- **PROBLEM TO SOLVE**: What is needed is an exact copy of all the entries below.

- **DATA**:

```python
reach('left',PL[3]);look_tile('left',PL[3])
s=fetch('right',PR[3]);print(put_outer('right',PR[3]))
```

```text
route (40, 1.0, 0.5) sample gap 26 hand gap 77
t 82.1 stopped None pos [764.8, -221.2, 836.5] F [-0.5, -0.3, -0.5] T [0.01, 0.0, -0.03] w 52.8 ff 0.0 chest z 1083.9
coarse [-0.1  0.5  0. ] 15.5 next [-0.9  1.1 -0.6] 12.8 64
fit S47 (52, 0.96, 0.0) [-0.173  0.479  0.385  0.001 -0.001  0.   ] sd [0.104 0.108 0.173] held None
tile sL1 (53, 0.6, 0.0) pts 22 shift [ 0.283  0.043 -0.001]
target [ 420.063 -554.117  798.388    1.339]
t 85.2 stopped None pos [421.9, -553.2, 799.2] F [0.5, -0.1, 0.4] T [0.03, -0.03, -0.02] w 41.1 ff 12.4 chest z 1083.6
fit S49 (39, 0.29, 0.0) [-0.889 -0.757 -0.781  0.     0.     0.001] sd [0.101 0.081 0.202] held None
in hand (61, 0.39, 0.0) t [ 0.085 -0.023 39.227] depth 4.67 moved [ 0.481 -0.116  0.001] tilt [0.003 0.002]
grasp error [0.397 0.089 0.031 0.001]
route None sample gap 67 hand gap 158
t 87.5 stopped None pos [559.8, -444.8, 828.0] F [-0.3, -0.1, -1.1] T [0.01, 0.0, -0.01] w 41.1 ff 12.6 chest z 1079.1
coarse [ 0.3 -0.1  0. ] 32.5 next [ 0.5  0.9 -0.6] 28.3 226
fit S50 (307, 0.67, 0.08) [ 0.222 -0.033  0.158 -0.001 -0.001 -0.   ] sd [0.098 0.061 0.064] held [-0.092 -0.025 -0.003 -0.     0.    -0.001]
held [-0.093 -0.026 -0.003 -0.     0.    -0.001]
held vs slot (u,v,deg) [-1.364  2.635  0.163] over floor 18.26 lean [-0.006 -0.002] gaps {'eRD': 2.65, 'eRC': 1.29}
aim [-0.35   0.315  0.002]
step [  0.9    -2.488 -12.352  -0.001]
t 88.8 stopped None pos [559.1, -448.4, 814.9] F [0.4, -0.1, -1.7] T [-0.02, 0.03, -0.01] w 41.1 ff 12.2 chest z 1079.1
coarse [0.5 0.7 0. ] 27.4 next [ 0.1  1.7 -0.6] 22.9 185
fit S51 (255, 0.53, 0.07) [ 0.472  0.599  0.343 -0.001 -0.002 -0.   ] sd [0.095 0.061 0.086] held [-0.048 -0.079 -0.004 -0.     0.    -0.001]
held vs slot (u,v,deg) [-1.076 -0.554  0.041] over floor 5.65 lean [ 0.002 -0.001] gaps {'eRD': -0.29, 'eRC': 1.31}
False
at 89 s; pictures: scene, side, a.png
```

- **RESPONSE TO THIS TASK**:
```python
reach('left',PL[3]);look_tile('left',PL[3])
s=fetch('right',PR[3]);print(put_outer('right',PR[3]))
```

```text
route (40, 1.0, 0.5) sample gap 26 hand gap 77
t 82.1 stopped None pos [764.8, -221.2, 836.5] F [-0.5, -0.3, -0.5] T [0.01, 0.0, -0.03] w 52.8 ff 0.0 chest z 1083.9
coarse [-0.1  0.5  0. ] 15.5 next [-0.9  1.1 -0.6] 12.8 64
fit S47 (52, 0.96, 0.0) [-0.173  0.479  0.385  0.001 -0.001  0.   ] sd [0.104 0.108 0.173] held None
tile sL1 (53, 0.6, 0.0) pts 22 shift [ 0.283  0.043 -0.001]
target [ 420.063 -554.117  798.388    1.339]
t 85.2 stopped None pos [421.9, -553.2, 799.2] F [0.5, -0.1, 0.4] T [0.03, -0.03, -0.02] w 41.1 ff 12.4 chest z 1083.6
fit S49 (39, 0.29, 0.0) [-0.889 -0.757 -0.781  0.     0.     0.001] sd [0.101 0.081 0.202] held None
in hand (61, 0.39, 0.0) t [ 0.085 -0.023 39.227] depth 4.67 moved [ 0.481 -0.116  0.001] tilt [0.003 0.002]
grasp error [0.397 0.089 0.031 0.001]
route None sample gap 67 hand gap 158
t 87.5 stopped None pos [559.8, -444.8, 828.0] F [-0.3, -0.1, -1.1] T [0.01, 0.0, -0.01] w 41.1 ff 12.6 chest z 1079.1
coarse [ 0.3 -0.1  0. ] 32.5 next [ 0.5  0.9 -0.6] 28.3 226
fit S50 (307, 0.67, 0.08) [ 0.222 -0.033  0.158 -0.001 -0.001 -0.   ] sd [0.098 0.061 0.064] held [-0.092 -0.025 -0.003 -0.     0.    -0.001]
held [-0.093 -0.026 -0.003 -0.     0.    -0.001]
held vs slot (u,v,deg) [-1.364  2.635  0.163] over floor 18.26 lean [-0.006 -0.002] gaps {'eRD': 2.65, 'eRC': 1.29}
aim [-0.35   0.315  0.002]
step [  0.9    -2.488 -12.352  -0.001]
t 88.8 stopped None pos [559.1, -448.4, 814.9] F [0.4, -0.1, -1.7] T [-0.02, 0.03, -0.01] w 41.1 ff 12.2 chest z 1079.1
coarse [0.5 0.7 0. ] 27.4 next [ 0.1  1.7 -0.6] 22.9 185
fit S51 (255, 0.53, 0.07) [ 0.472  0.599  0.343 -0.001 -0.002 -0.   ] sd [0.095 0.061 0.086] held [-0.048 -0.079 -0.004 -0.     0.    -0.001]
held vs slot (u,v,deg) [-1.076 -0.554  0.041] over floor 5.65 lean [ 0.002 -0.001] gaps {'eRD': -0.29, 'eRC': 1.31}
False
at 89 s; pictures: scene, side, a.png
```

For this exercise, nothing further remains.